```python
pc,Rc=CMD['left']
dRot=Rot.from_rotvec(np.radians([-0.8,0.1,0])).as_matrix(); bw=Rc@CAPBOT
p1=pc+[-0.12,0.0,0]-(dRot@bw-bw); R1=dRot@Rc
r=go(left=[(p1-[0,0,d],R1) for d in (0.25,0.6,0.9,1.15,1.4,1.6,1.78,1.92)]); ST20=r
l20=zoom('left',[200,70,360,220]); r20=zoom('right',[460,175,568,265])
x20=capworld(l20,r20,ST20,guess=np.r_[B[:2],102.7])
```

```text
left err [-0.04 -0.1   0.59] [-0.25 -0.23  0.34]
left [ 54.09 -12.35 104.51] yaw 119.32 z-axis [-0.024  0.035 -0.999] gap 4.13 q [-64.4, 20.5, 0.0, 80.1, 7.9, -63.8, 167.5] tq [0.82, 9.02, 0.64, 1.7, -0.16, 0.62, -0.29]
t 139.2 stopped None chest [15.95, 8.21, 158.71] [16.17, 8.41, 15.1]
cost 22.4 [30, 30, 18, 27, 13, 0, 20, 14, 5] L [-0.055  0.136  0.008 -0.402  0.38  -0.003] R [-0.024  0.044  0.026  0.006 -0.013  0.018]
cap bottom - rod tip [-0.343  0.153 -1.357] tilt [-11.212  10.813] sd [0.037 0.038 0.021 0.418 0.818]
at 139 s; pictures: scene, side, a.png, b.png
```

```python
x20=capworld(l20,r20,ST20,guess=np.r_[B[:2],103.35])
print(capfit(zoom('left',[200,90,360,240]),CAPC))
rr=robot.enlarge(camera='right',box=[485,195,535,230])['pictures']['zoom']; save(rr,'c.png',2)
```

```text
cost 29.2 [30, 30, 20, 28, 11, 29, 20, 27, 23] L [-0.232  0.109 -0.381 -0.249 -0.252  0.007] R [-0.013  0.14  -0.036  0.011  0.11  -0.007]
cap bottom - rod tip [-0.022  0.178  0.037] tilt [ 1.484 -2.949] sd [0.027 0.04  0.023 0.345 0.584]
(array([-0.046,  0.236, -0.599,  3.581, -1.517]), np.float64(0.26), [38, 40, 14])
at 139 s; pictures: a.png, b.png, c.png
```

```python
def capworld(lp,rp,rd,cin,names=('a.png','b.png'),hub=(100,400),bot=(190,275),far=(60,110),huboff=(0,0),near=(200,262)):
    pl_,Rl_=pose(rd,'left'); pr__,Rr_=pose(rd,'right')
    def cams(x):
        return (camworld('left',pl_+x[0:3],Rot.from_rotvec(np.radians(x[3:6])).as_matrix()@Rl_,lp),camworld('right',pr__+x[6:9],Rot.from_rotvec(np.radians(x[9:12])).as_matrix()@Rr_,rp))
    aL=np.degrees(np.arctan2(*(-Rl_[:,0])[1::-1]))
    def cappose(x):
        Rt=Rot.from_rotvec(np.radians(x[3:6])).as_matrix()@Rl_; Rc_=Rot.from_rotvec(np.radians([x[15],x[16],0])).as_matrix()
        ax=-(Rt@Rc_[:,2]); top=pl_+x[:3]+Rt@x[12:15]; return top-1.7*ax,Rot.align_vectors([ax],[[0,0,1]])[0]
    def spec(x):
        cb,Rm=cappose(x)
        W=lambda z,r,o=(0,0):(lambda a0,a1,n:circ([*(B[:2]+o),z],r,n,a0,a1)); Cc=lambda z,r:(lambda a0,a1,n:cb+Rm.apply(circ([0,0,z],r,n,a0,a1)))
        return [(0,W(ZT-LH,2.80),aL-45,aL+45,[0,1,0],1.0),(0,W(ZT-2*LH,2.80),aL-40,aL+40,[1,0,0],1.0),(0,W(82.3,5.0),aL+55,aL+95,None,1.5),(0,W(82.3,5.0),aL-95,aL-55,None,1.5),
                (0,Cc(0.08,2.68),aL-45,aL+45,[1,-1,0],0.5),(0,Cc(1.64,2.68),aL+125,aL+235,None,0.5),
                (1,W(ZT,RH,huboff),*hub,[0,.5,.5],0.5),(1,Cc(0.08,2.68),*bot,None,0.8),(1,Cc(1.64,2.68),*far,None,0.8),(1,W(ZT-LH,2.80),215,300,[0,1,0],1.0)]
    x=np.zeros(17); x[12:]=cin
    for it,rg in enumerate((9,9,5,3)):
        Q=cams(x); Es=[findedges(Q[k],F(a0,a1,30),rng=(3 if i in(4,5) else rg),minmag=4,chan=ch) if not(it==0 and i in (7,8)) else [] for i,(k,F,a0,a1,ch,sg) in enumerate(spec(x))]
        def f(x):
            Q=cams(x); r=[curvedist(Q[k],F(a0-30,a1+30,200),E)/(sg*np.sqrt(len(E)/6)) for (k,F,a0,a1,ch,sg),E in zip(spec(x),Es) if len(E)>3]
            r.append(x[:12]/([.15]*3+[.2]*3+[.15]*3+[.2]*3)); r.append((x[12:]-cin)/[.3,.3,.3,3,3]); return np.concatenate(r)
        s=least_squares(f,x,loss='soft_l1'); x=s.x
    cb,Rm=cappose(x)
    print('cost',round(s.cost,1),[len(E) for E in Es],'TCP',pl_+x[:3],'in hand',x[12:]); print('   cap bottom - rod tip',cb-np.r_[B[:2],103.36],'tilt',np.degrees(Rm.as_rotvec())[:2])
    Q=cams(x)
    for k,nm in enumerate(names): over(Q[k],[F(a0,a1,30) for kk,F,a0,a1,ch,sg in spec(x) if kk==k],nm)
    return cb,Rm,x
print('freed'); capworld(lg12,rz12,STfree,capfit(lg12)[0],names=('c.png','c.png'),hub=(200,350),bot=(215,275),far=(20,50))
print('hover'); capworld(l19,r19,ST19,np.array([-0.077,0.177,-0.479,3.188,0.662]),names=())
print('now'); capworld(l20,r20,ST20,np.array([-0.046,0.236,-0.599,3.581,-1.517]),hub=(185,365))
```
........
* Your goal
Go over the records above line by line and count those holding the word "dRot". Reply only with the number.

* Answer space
2